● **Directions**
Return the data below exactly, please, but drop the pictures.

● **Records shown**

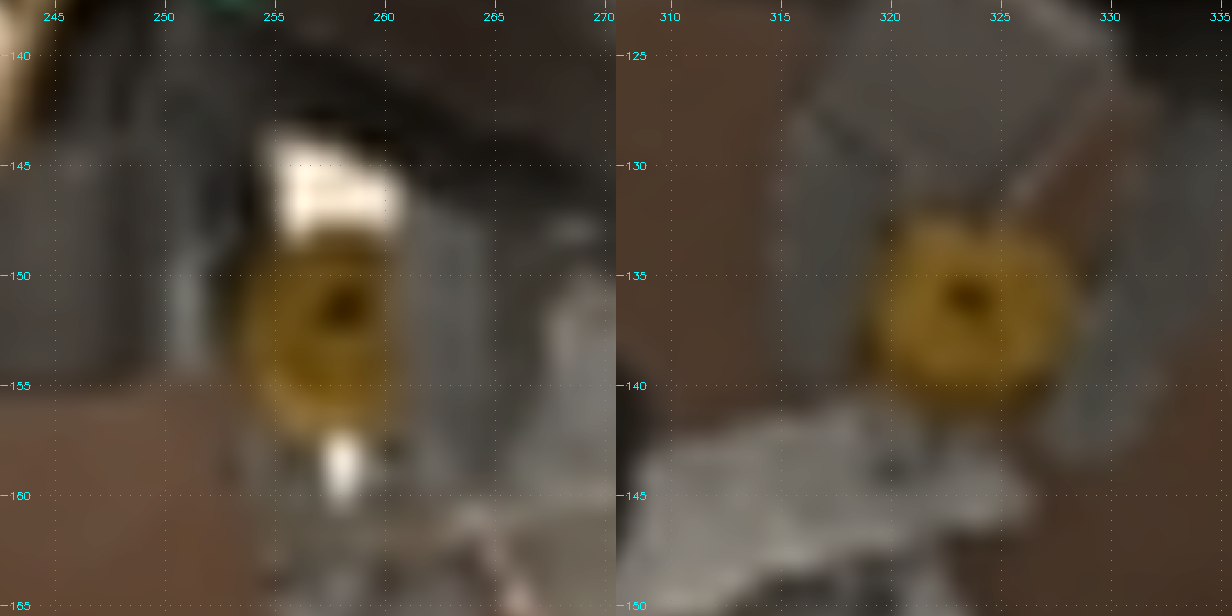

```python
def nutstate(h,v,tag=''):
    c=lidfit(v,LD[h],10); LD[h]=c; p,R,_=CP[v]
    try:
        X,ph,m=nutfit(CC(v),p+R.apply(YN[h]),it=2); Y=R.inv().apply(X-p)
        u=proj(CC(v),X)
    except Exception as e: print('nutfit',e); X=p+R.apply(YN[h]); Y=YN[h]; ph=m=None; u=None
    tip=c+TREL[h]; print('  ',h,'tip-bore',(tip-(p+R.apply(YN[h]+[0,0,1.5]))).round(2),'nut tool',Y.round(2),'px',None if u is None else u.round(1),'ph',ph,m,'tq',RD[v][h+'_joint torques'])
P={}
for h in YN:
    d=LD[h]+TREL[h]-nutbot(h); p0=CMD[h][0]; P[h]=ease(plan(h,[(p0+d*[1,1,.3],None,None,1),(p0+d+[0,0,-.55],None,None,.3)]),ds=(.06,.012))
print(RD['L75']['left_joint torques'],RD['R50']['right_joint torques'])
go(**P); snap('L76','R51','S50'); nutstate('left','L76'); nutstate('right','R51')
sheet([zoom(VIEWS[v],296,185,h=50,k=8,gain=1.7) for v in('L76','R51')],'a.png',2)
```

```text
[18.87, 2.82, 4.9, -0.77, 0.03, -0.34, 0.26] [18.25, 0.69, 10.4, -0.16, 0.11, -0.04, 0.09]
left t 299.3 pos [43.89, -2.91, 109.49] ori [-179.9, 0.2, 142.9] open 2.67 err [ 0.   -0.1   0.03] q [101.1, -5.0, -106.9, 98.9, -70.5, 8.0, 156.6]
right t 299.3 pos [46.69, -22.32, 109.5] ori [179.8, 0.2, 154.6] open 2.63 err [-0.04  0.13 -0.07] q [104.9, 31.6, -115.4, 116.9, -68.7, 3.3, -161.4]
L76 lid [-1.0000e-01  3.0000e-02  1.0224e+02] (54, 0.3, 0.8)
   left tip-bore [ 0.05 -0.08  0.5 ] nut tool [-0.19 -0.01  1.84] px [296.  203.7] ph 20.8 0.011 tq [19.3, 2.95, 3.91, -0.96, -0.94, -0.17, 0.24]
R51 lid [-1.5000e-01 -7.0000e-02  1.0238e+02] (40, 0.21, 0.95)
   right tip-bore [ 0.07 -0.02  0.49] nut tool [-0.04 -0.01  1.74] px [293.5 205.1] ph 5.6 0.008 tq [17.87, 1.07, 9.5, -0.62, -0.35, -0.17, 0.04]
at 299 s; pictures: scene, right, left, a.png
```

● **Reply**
```python
def nutstate(h,v,tag=''):
    c=lidfit(v,LD[h],10); LD[h]=c; p,R,_=CP[v]
    try:
        X,ph,m=nutfit(CC(v),p+R.apply(YN[h]),it=2); Y=R.inv().apply(X-p)
        u=proj(CC(v),X)
    except Exception as e: print('nutfit',e); X=p+R.apply(YN[h]); Y=YN[h]; ph=m=None; u=None
    tip=c+TREL[h]; print('  ',h,'tip-bore',(tip-(p+R.apply(YN[h]+[0,0,1.5]))).round(2),'nut tool',Y.round(2),'px',None if u is None else u.round(1),'ph',ph,m,'tq',RD[v][h+'_joint torques'])
P={}
for h in YN:
    d=LD[h]+TREL[h]-nutbot(h); p0=CMD[h][0]; P[h]=ease(plan(h,[(p0+d*[1,1,.3],None,None,1),(p0+d+[0,0,-.55],None,None,.3)]),ds=(.06,.012))
print(RD['L75']['left_joint torques'],RD['R50']['right_joint torques'])
go(**P); snap('L76','R51','S50'); nutstate('left','L76'); nutstate('right','R51')
sheet([zoom(VIEWS[v],296,185,h=50,k=8,gain=1.7) for v in('L76','R51')],'a.png',2)
```

```text
[18.87, 2.82, 4.9, -0.77, 0.03, -0.34, 0.26] [18.25, 0.69, 10.4, -0.16, 0.11, -0.04, 0.09]
left t 299.3 pos [43.89, -2.91, 109.49] ori [-179.9, 0.2, 142.9] open 2.67 err [ 0.   -0.1   0.03] q [101.1, -5.0, -106.9, 98.9, -70.5, 8.0, 156.6]
right t 299.3 pos [46.69, -22.32, 109.5] ori [179.8, 0.2, 154.6] open 2.63 err [-0.04  0.13 -0.07] q [104.9, 31.6, -115.4, 116.9, -68.7, 3.3, -161.4]
L76 lid [-1.0000e-01  3.0000e-02  1.0224e+02] (54, 0.3, 0.8)
   left tip-bore [ 0.05 -0.08  0.5 ] nut tool [-0.19 -0.01  1.84] px [296.  203.7] ph 20.8 0.011 tq [19.3, 2.95, 3.91, -0.96, -0.94, -0.17, 0.24]
R51 lid [-1.5000e-01 -7.0000e-02  1.0238e+02] (40, 0.21, 0.95)
   right tip-bore [ 0.07 -0.02  0.49] nut tool [-0.04 -0.01  1.74] px [293.5 205.1] ph 5.6 0.008 tq [17.87, 1.07, 9.5, -0.62, -0.35, -0.17, 0.04]
at 299 s; pictures: scene, right, left, a.png
```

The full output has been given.